Солнце уже опускалось за горизонт, и его последние лучи трепетно дрожали на близлежащих кустах. Ручей, который еще недели две назад напоминал собою грязную, илистую канаву, очищенный и направленный в искусственное русло из плоских камней, бежал теперь легко и резво, неся на своей поверхности клочки белоснежной пены. Выровненные берега его стали значительно просторнее, суше и светлее. Под дубом, как большой зеленый мохнатый гриб, виднелся наш еловый домик. Всё это было делом наших собственных рук, в которое мы вложили столько вдохновения, пота и труда. Вырванный у болота кусочек земли принадлежал нам и только нам. Луция уже не могла участвовать в дальних прогулках, а до конца каникул оставался еще месяц. Мы получили разрешение панны Янины пользоваться этим холмиком, и потому ничто не могло помешать нашим играм возле шалаша.
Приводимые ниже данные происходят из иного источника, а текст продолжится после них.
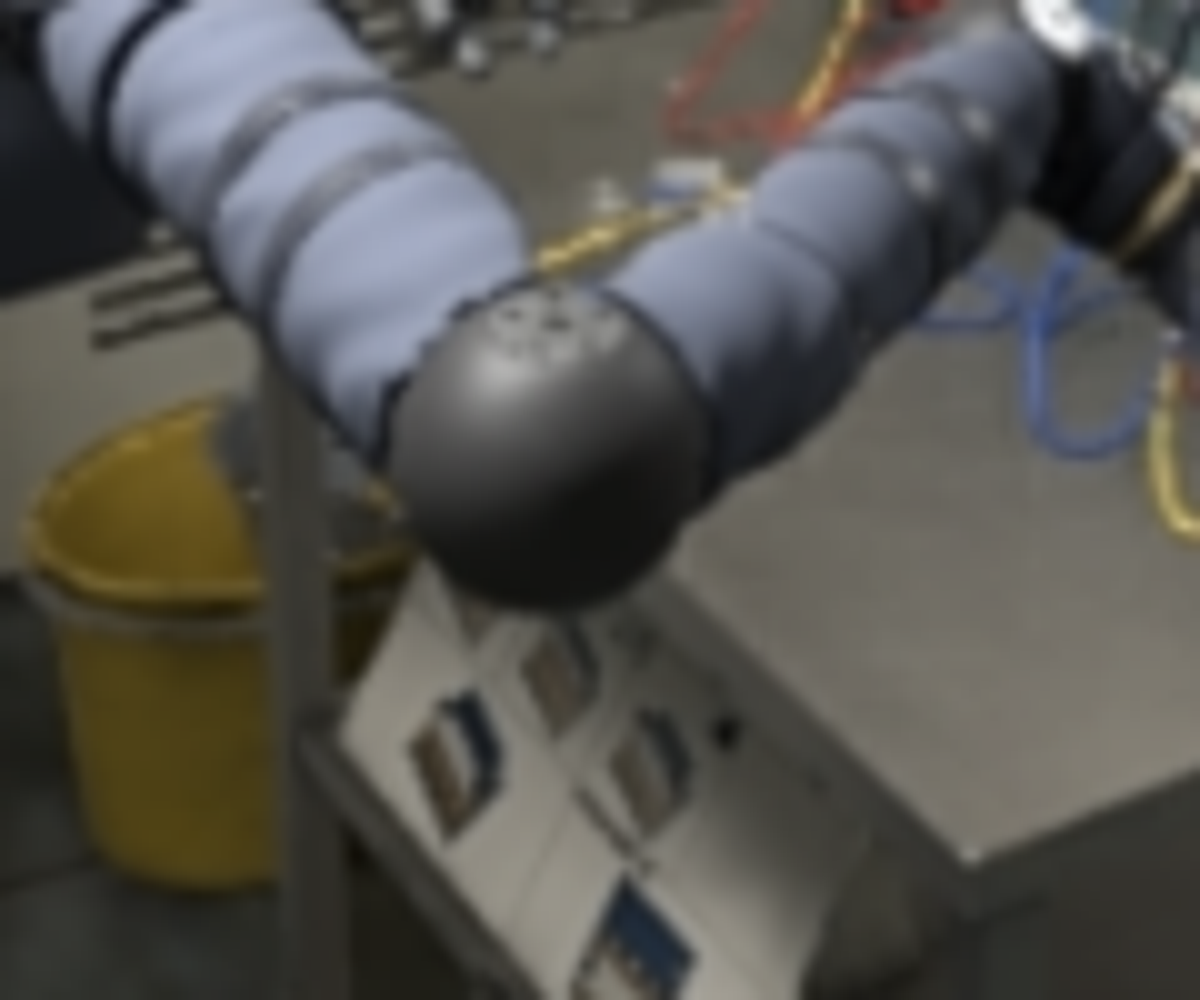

На другой день, подходя к ручью, я услышала долетавшие от холмика голоса. Это разговаривала с кем-то Луция. Я спряталась за кустами и прислушалась.
– Вы всегда ходите одна? – спрашивал юношеский голос.
Я затаила дыхание.
– Одна? Нет, с Талей…
– Э, этот крысенок с косичками не в счет! А вы не желаете пойти на прогулку с кем-нибудь другим?
Неуверенный голос Луции:
– Нет…
В ответ зазвенел смех:
– Вы чертовски милы! Хотите, отгадаю, сколько вам лет?… Шестнадцать, верно?
– Д… да…
– Пойдемте со мной вечером на прогулку. Я буду вас ждать.
Молчание.
Мне представилось, что этот человек наклонился сейчас над моей сестрой, и я почувствовала, как у меня прилила к щекам кровь.
Молчание Луции, видимо, придало ему отваги, и тон его стал еще более настойчивым:
– Пойдемте со мной на прогулку. Я вас прошу. Пройдемся вечерком. Хорошо?
В ответ – мягкий, чистый, чуть дрожащий смех.
– Я ведь не могу… Панна Янина…
– Это набожное чучело? Глупости! Берите пример с меня! Меня ничто не стесняет во дворце. Я делаю всё, что мне только нравится. Вот это – жизнь! Представляете?! Мой дядя через знакомого каноника[20] устроил мне сюда хорошую протекцию. Вчера в салоне были танцы. Я должен был танцевать с несколькими графинями. Ну и что ж из этого?… Так вы пойдете со мною на прогулку, панна Луция?
– Нет! – порывисто крикнула Луция.
– Ну, может быть, мне прийти к вам? Однако тогда надо будет сплавить куда-нибудь вашу сестрицу. Возможно, впрочем, вы предпочитаете прийти вечером в мою комнату сами? Паненки это даже любят… Ну, что же ты так покраснела?